As anormalidades focais com ecogenicidade mista, neste trabalho, foram observadas em 1,7% dos caninos e em 1,7% dos felinos.
Anormalidades difusas
A redução da ecogenicidade (hipoecogenicidade) hepática é observada a partir da observação de um córtex renal mais ecogênico em relação ao parênquima hepático, e a veia porta apresenta-se com a parede mais bem definida. Lesões difusas, como linfoma e leucemia, estão associadas à diminuição da ecogenicidade hepática em cães e gatos (HERRGESELL et al.,2005). No presente trabalho foi observada diminuição da ecogenicidade em 20,4% dos caninos, sendo a segunda alteração mais observada nos cães estudados, nos felinos foi observado em 13,5%, sendo a terceira alteração mais observada nesta espécie. Os resultados obtiveram pouca diferença entre os apresentados por Lopes (2012), com redução da ecogenicidade em 14,96% dos caninos e 16,78% dos felinos. A hepatite aguda é uma condição que ocorre juntamente com a necrose hepatocelular. Assim, há uma migração de neutrófilos, linfócitos, plasmócitos e macrófagos para as áreas de necrose a partir de estímulos quimiotáticos. A principal via de agentes etiológicos inflamatórios hepáticos em cães e gatos é a hematógena (SEVERO, 2011). É importante salientar que a leptospirose é uma das principais doenças causadoras de hepatite aguda em cães, que tem como agente etiológico as bactérias gram negativas do gênero Leptospira spp.

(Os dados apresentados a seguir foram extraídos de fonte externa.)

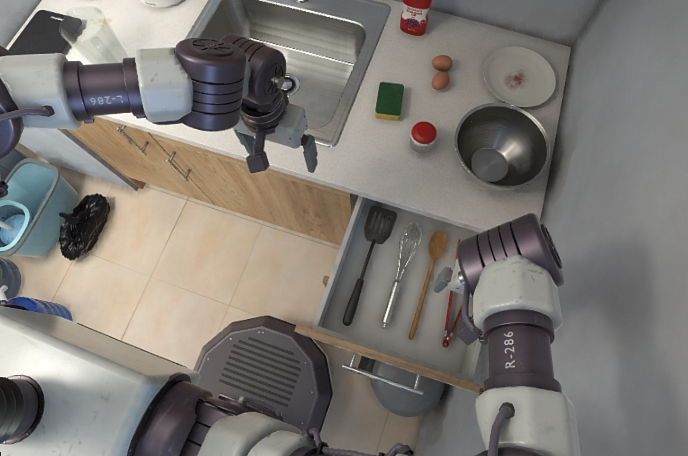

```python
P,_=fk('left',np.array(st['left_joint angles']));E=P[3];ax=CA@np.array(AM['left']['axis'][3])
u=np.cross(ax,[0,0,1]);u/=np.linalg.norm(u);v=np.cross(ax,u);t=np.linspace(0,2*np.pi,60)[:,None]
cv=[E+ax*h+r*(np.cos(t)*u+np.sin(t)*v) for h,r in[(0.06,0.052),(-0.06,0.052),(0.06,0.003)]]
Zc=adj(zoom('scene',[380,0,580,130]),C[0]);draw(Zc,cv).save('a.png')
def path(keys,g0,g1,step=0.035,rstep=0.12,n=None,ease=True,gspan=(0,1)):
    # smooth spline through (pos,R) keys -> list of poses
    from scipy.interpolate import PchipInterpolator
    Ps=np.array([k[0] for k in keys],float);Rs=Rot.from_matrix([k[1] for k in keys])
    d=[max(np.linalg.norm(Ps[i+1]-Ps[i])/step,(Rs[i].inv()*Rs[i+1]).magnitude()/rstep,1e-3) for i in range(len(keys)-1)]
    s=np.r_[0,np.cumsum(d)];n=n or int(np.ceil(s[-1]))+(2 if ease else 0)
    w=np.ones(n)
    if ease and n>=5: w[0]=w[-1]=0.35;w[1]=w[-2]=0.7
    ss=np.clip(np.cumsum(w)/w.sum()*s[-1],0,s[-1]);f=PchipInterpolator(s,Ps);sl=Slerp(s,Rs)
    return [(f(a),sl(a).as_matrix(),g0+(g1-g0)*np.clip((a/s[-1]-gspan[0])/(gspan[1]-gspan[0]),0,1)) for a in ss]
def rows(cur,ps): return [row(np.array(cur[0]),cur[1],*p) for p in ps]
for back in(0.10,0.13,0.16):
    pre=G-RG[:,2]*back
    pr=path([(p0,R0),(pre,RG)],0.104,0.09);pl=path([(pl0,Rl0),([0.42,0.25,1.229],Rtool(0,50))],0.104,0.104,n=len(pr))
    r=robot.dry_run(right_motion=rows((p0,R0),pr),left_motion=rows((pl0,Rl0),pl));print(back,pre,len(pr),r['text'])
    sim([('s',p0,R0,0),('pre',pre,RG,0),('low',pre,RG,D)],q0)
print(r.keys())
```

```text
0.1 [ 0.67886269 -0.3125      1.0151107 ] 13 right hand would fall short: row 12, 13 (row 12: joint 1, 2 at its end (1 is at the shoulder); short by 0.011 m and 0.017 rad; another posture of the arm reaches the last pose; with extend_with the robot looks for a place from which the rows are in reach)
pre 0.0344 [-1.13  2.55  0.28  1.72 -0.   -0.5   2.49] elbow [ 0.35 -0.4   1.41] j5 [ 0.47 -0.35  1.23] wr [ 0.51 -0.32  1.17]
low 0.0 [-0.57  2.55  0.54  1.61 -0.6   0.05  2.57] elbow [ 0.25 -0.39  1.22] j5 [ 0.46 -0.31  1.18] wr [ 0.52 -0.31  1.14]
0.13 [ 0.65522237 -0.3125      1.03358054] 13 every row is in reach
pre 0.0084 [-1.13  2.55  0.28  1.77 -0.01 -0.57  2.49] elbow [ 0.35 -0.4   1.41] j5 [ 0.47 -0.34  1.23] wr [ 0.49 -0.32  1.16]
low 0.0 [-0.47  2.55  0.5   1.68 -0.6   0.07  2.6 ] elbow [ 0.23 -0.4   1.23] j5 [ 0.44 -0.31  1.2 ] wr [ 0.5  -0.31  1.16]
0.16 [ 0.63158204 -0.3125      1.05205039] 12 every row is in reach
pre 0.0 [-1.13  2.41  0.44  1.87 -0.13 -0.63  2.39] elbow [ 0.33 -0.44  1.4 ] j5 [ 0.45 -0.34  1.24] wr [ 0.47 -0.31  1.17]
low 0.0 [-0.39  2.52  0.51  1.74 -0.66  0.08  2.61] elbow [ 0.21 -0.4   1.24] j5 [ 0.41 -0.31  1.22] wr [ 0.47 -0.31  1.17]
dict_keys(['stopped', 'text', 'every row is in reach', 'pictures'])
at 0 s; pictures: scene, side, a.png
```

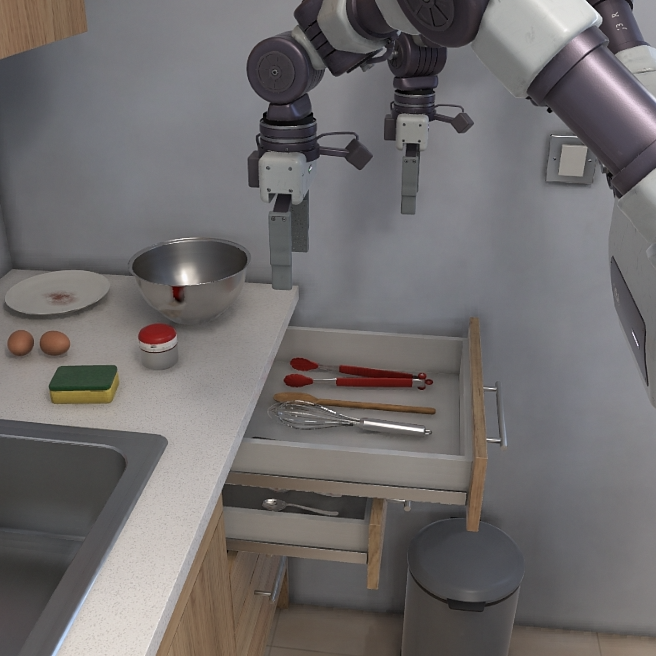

Ultrassonograficamente a hepatite aguda geralmente não leva a alterações de ecogenicidade do parênquima hepático, porém ela pode apresentar-se reduzida e com a visibilização intensificada dos vasos portais, pela maior intensidade dos ecos próximos a estes (HERRGESELL et al., 2005). No presente trabalho foi observada a presença de ecogenicidade reduzida com vasos evidentes em 5,4% dos caninos e em 1,7% dos felinos.
Ecogenicidade reduzida do parênquima hepático também é observada nos casos de congestão passiva do fígado, associada à hepatomegalia e aumento do calibre venoso hepático. Nestes casos, normalmente indica alteração primária cardíaca e não hepática (HERRGESELL et al., 2005). No presente trabalho foi observada a associação destas alterações em 3,2% dos caninos e em 1,7% dos felinos. Os resultados obtiveram compatibilidade com os apresentados por Provenza (2010), no qual 2,6% dos caninos apresentaram ecogenicidade reduzida com hepatomegalia.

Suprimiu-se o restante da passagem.